El Consejo de Gobierno de la Universidad de Alicante ha aprobado por unanimidad la propuesta para investir como doctores honoris causa a Nicolás Olea Serrano, doctor en Medicina y Cirugía, y a Javier Pérez-Ramírez, catedrático de Ingeniería Química. La decisión reconoce sus trayectorias de excelencia, su impacto científico, la transferencia de conocimiento y su compromiso social en ámbitos relacionados con la defensa del medioambiente.
Las candidaturas han sido elevadas a propuesta de la Facultad de Ciencias de la Salud y de la Escuela Politécnica Superior, respectivamente. El secretario general de la UA, Josep Ochoa, ha trasladado al órgano de gobierno ambas propuestas, que ya contaban con el aval previo de diferentes departamentos, institutos universitarios y juntas de centro.
Un referente en soluciones sostenibles desde la ingeniería química
Javier Pérez-Ramírez es licenciado en Ingeniería Química por la Universidad de Alicante, doctor por la Universidad Tecnológica de Delft y catedrático en la Escuela Politécnica Federal de Zúrich. Su trayectoria se ha centrado en el desarrollo de procesos y soluciones sostenibles, eficientes y ecológicas a través de la química y la ingeniería química.

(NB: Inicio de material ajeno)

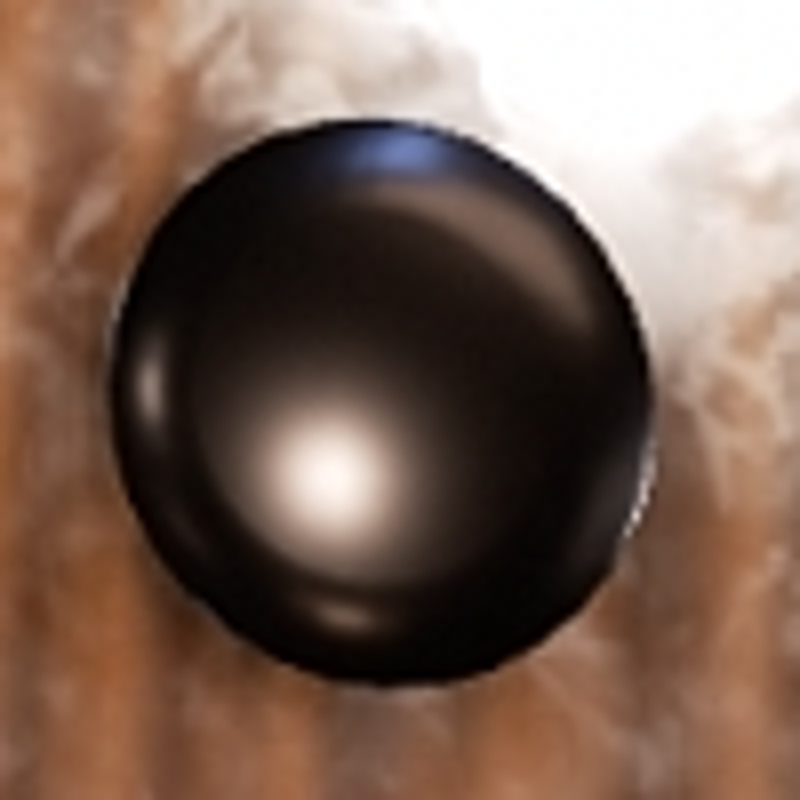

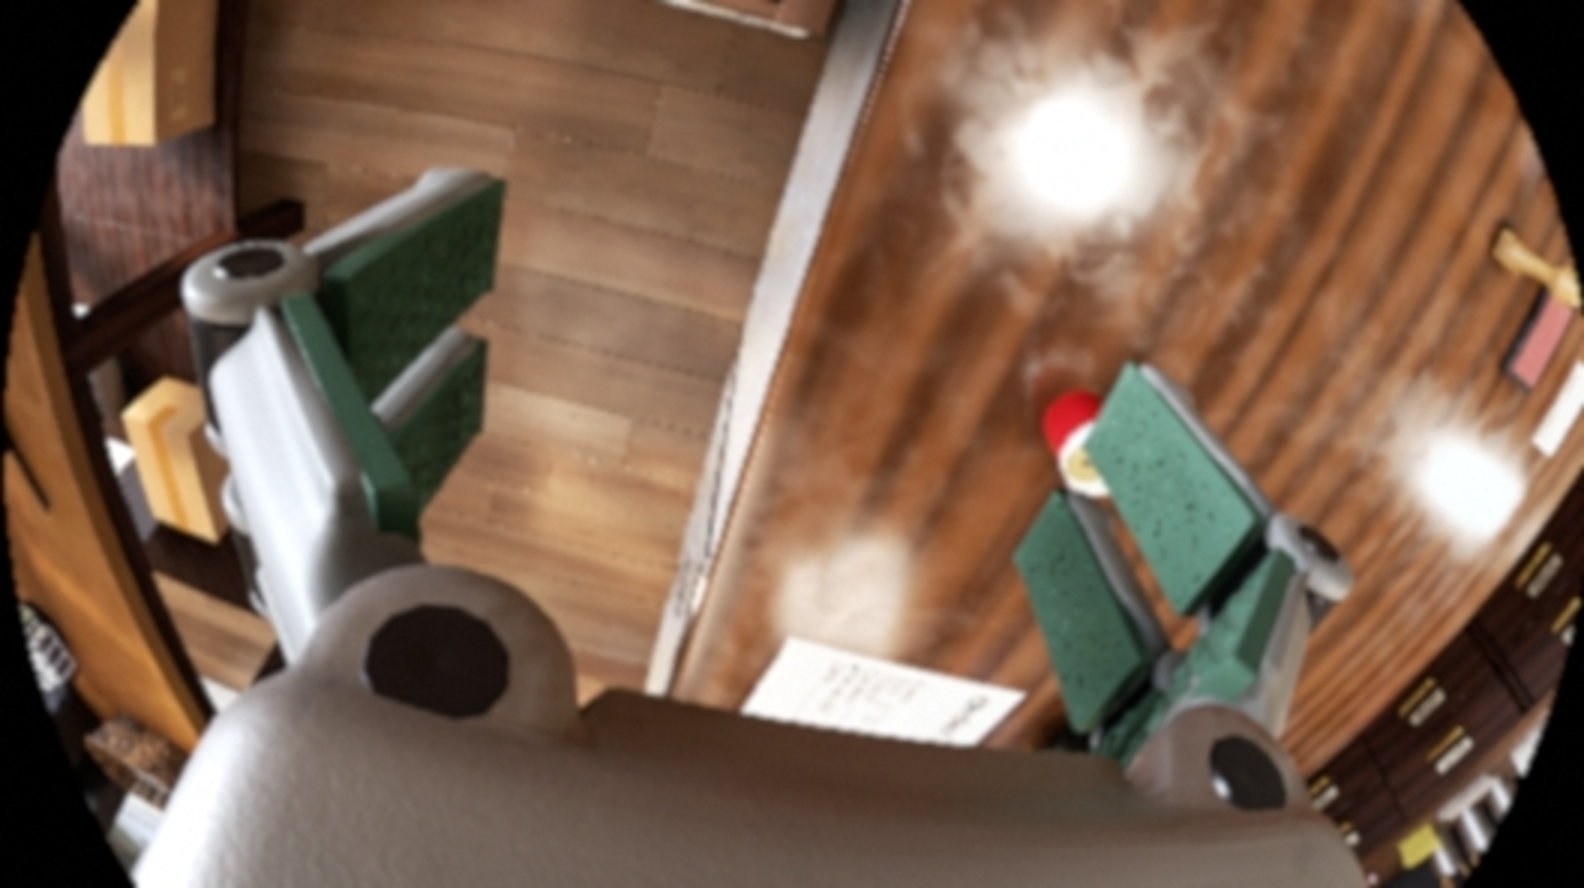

El investigador ha trabajado en colaboración con industrias líderes a nivel mundial y con equipos interdisciplinares. Esa labor ha permitido generar aplicaciones industriales y patentes de alto valor comercial y social. Además, compagina su actividad investigadora con la docencia en ingeniería química y catálisis.
Pérez-Ramírez también destaca por su perfil docente y divulgador. Ha dirigido 24 tesis doctorales y ha supervisado a más de 40 investigadores, con una actividad orientada a fomentar la conciencia tecnológica y el interés por la ciencia entre las nuevas generaciones.
Su producción científica supera las 500 publicaciones, con más de 52.000 citas y un índice h de 120. Estos méritos le sitúan en el 1% de los científicos más citados del mundo en Química. A lo largo de su carrera ha recibido reconocimientos internacionales como la Medalla Beilby y el Premio Paul H. Emmett.
En 2020 creó en Suiza el NCCR Catalysis, dotado con 32 millones de euros, con el objetivo de contribuir a la descarbonización de la industria química. También dirigió el programa de energía verde en la Universidad de Singapur, donde impulsó un centro de excelencia en valorización de CO2. Actualmente participa en proyectos europeos como A-LEAF, dotado con 8 millones de euros, centrado en el desarrollo de una hoja artificial capaz de transformar agua, luz y CO2 en combustibles renovables.
Nicolás Olea, una trayectoria centrada en salud ambiental
Por su parte, Nicolás Olea Serrano es licenciado y doctor en Medicina y Cirugía y profesor emérito en la Universidad de Granada. Su trayectoria le sitúa como una referencia en el abordaje interdisciplinar de los problemas de salud medioambiental.
Experto universitario en Epidemiología, Olea es especialmente reconocido por sus investigaciones en el campo de los disruptores endocrinos. Además de su labor docente e investigadora, ha desarrollado en los últimos años una intensa actividad divulgadora y de compromiso público en torno a los efectos de determinadas sustancias tóxicas sobre la salud.
Actualmente lidera la iniciativa “Un futuro sin tóxicos”, apoyada por más de 100 científicos y profesionales de la salud. La campaña reclama medidas urgentes ante la exposición cotidiana a sustancias tóxicas derivadas del plástico y otros productos de uso diario.
El pasado 17 de septiembre, Olea entregó a la presidenta del Congreso de los Diputados, Francina Armengol, la declaración derivada de la campaña. También encabezó la comisión que mantuvo reuniones con responsables de distintos grupos parlamentarios, con el director general de Salud Pública y Equidad en Salud, Pedro Gullón, y con el responsable de Salud y Cambio Climático del gabinete de la ministra de Sanidad, Héctor Tejero.
Su activismo se apoya en evidencias científicas y en la defensa de una mayor presencia de la salud medioambiental en los currículos universitarios, especialmente en los estudios vinculados a las Ciencias de la Salud. La Universidad de Alicante destaca que esta línea coincide con su compromiso académico y social en este ámbito.